Businesses spend thousands and sometimes millions of pounds developing and making adverts, yet few ads actually do what they are supposed to – namely persuade people to part with cash to buy the product in question. So its interesting to see some research carried out by Mercury, an arm of TNS WorldPanel which names the top 10 most motivating ads of 2009 so far.

The top 10 are:
1. Dettol Antibacterial Spray
2. Walkers Crisps with Gary Lineker and Cat Deeley on the bike
3. Kelloggs free cornflakes
4. iPhone new version
5. Tesco where Fay Ripley is picked up by her husband in a hot air balloon
6. Premier Inn’s take off of classic film Psycho, starring Lenny Henry
7. Morrisons supermarket fresh fish
8. Compare the Market with the meerkats Alexander and Sergei
9. Currys fridge freezer recycling
10. Jacob’s Cream Crackers

Now why would these adverts work better than the other 190 tested?

The company who did the research say that the top 10 adverts work because “It’s one thing to have an ad that people enjoy, but if you are not addressing a need or feeling it is less likely that they will turn that enjoyment into a purchase”. Or, in other words, there has to be a strong reason in the ad for people to part with their cash. This is particularly true for a business which has limited money to spend on promoting their products.

After a happy half hour watching these ads, I’d offer some more thoughts about why they are especially effective.

Dettol heads the list. It’s an example of “problem/solution” advertising, and in Dettol’s case the problem is both big and topical, namely how to protect your family against swine flu. The advert not only solves a problem, it does so in a very vivid way, showing brightly coloured germs lurking in unexpected places, waiting to pounce on the vulnerable.

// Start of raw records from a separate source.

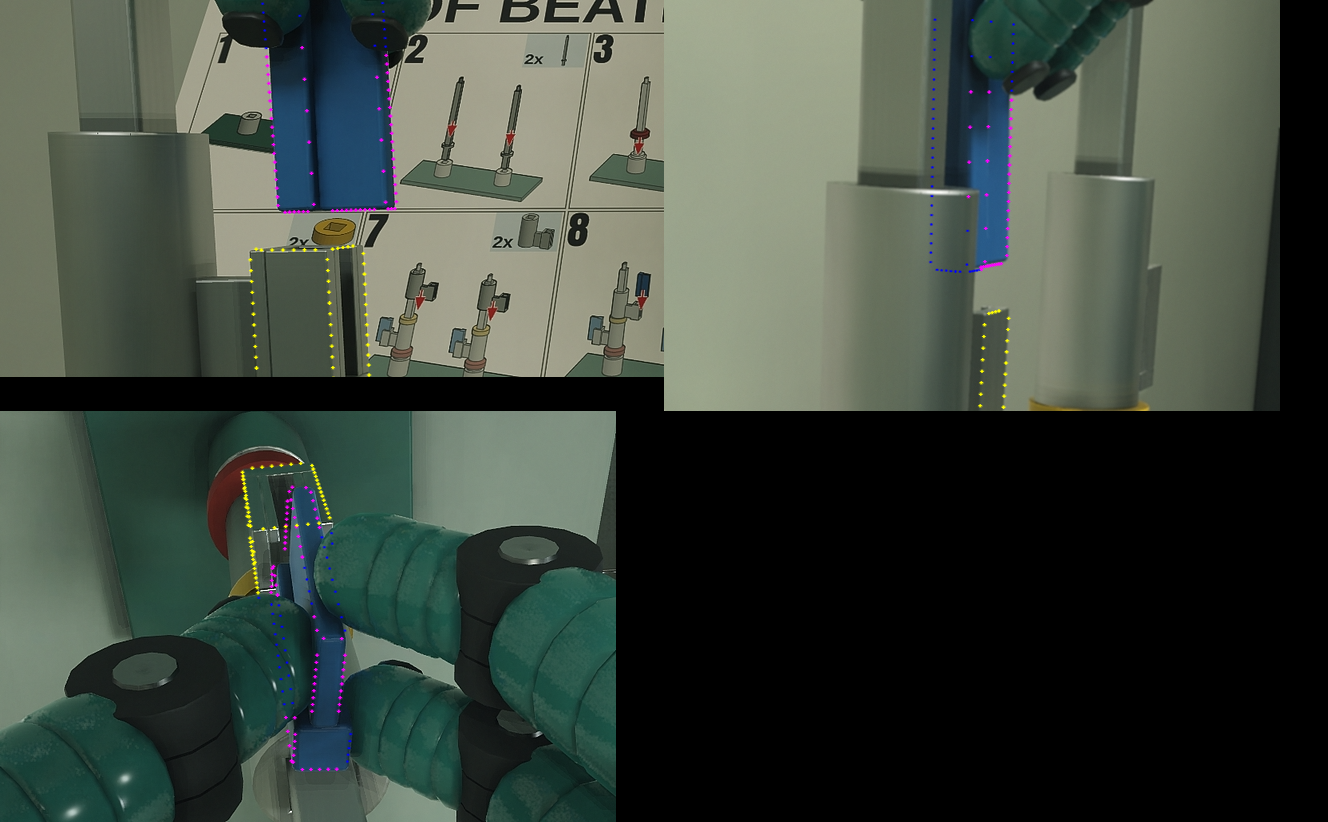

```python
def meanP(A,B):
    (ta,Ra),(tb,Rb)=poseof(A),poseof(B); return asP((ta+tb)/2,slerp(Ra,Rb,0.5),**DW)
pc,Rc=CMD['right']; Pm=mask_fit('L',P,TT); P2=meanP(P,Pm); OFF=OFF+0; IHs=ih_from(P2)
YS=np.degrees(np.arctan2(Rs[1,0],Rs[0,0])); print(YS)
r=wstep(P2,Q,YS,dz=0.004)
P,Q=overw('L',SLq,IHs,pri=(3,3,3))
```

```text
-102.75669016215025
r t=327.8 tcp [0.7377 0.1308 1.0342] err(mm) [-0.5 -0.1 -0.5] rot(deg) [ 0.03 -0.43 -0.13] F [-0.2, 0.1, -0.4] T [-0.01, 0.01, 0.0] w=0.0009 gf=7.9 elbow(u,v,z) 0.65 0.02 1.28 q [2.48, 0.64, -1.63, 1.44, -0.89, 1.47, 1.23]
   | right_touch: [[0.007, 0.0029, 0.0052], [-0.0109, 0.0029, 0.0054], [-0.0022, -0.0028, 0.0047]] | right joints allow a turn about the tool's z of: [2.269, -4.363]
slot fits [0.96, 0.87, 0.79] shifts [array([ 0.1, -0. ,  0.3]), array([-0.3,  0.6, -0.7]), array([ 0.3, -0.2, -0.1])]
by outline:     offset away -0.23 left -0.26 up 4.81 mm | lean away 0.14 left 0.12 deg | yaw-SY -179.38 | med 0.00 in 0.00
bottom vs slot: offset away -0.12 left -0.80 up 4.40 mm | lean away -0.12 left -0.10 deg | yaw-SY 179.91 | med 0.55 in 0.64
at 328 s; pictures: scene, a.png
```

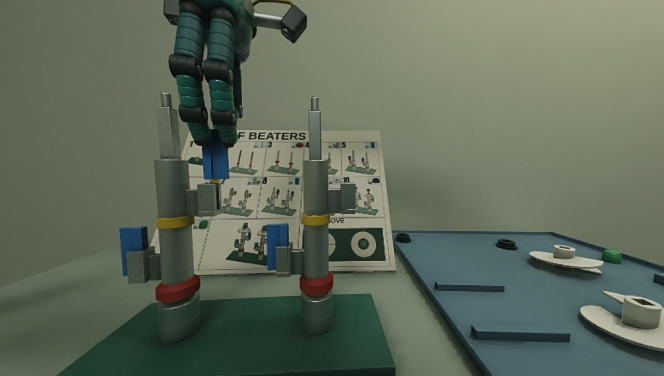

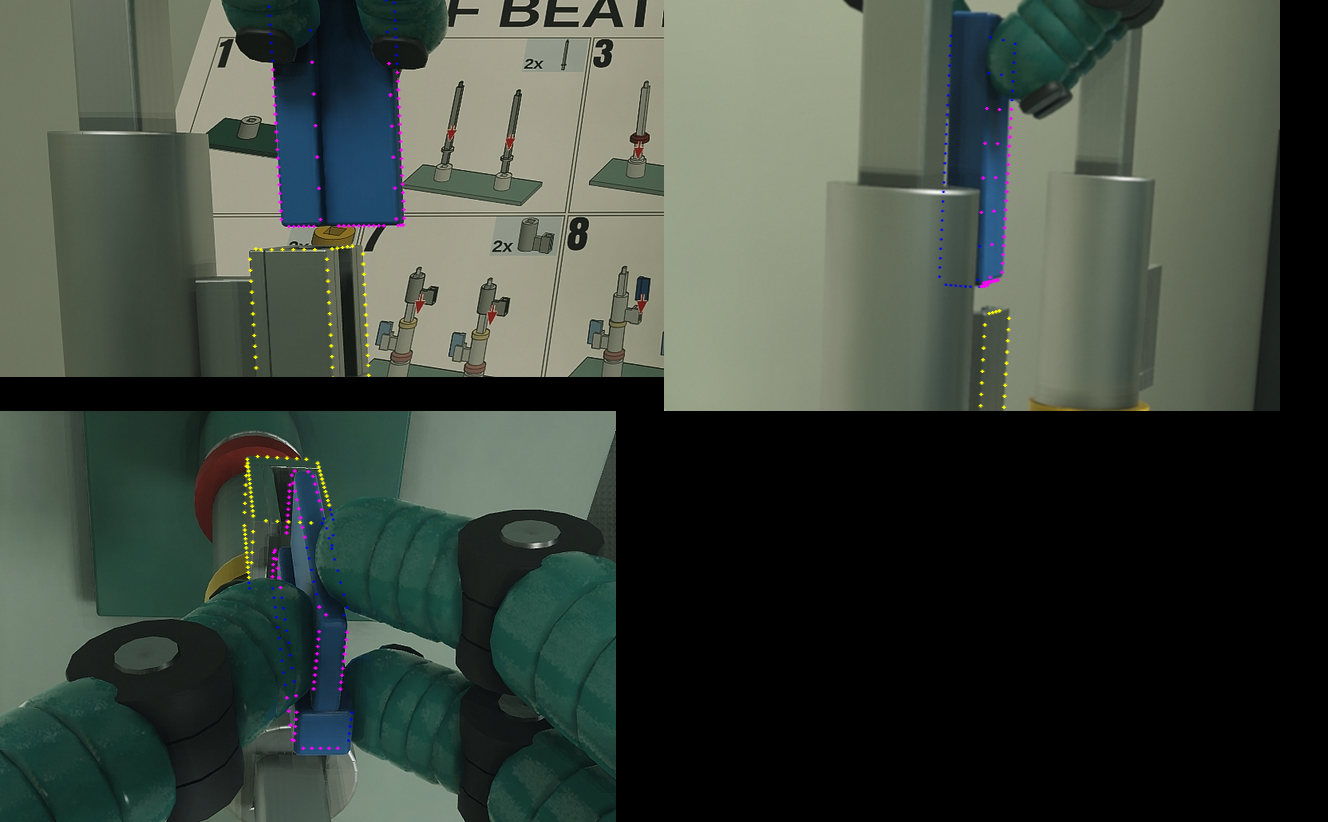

Curry’s advert for their fridge freezer disposal service uses problem/solution advertising too, illustrating the sheer hassle of carting the old appliance to the recycling centre, as does Premier Inns who remind viewers of the nasty surprises that can be found in some cheap hotels. Which leads to the next reason why these adverts work – both Currys and Premier Inns commercials get attention because they are funny. Very funny, in the Premier Inn case where Lenny Henry acts out all the parts with enormous enthusiasm.

Walkers Crisps raises a smile as Gary Lineker (a smug but seemingly likeable character) gets his come uppance at showing off. The Tesco advert also raises a smile and is a clever twist, but both of these, alongside Morrisons fish, and Compare the Market .com probably succeed through the sheer amount of money spent showing them on our screens.

It helps to have a big name. Lenny, Gary, Fay Ripley in the Tesco ad and Nick Hancock in the Morrisons ad are all very well known stars. Stars don't come cheap though - Richard Hammond of Top Gear is reportedly being paid £750,000 for his appearance in Morrison’s Xmas advertising. Fortunately stars are not mandatory, as Dettol have shown, and too often are used by advertising agencies as a lazy substitute for good creative thinking.

The last type of advertising represented in the top 10 is informational. This works best when the message is simple. Kelloggs is telling the world that just by collecting three tokens they can get free cornflakes forever, and iPhone is announcing the launch of its new version.

All businesses have to consider how they will tell customers about their products, and not many can afford multi million pound TV campaigns. Whether putting up a flyer in the local newsagents, advertising in the parish magazine, getting a mention in the town newspaper, or deciding what to say on a website, the rules are the same. Grab peoples’ attention, give them a concrete reason why they should buy, and make it as easy as possible to purchase the product.